Compared to traditional Artificial Neural Network (ANN), Spiking Neural Network (SNN) has garnered widespread academic interest for its intrinsic ability to transmit information in a more biological-inspired and energy-efficient manner. However, despite previous efforts to optimize the learning gradients and model structure of SNNs through various methods, SNNs still lag behind ANNs in terms of performance to some extent. The recently proposed multi-threshold model provides more possibilities for further enhancing the learning capability of SNNs. In this paper, we rigorously analyze the relationship among the multi-threshold model, vanilla spiking model and quantized ANNs from a mathematical perspective, then propose a novel LM-HT model, which is an equidistant multi-hierarchical model that can dynamically regulate the global input current and membrane potential leakage on the time dimension.
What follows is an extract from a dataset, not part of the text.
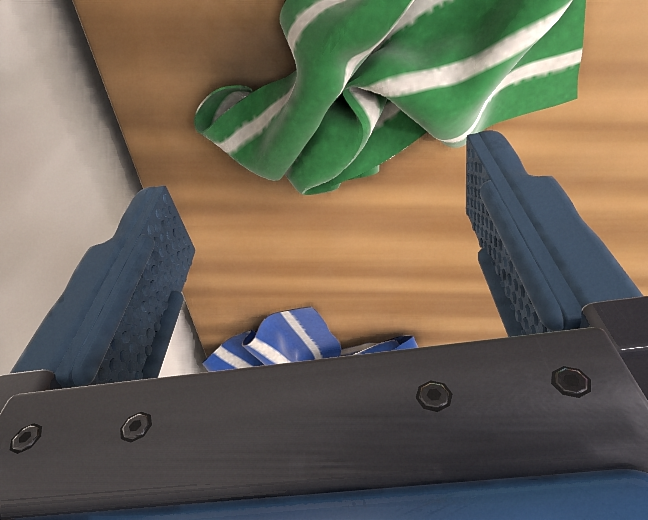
In addition, we note that the direct training algorithm based on the LM-HT model can seamlessly integrate with the traditional ANN-SNN Conversion framework. This novel hybrid learning framework can effectively improve the relatively poor performance of converted SNNs under low time latency. Extensive experimental results have demonstrated that our LM-HT model can significantly outperform previous state-of-the-art works on various types of datasets, which promote SNNs to achieve a brand-new level of performance comparable to quantized ANNs.
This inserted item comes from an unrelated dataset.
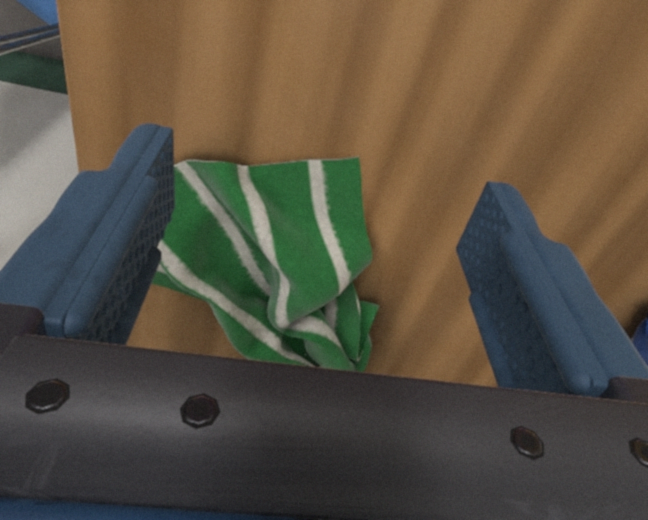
翻译：摘要：相较于传统人工神经网络（ANN），脉冲神经网络（SNN）因其以更具生物启发性和能效的方式传输信息的内在能力而受到学术界广泛关注。然而，尽管先前已有研究通过各种方法优化SNN的学习梯度和模型结构，但SNN在性能上仍一定程度上落后于ANN。近期提出的多阈值模型为进一步增强SNN的学习能力提供了更多可能性。本文从数学角度严谨分析了多阈值模型、经典脉冲模型与量化ANN之间的关系，进而提出了一种新颖的LM-HT模型——一种可沿时间维度动态调节全局输入电流与膜电位泄漏的等距多层级模型。此外，我们注意到基于LM-HT模型的直接训练算法能够与传统ANN-SNN转换框架无缝结合。这种新型混合学习框架可有效提升低时延下转换SNN的较差性能。大量实验结果表明，我们的LM-HT模型在多种类型数据集上显著优于先前最先进的工作，推动SNN达到了与量化ANN相媲美的全新性能水平。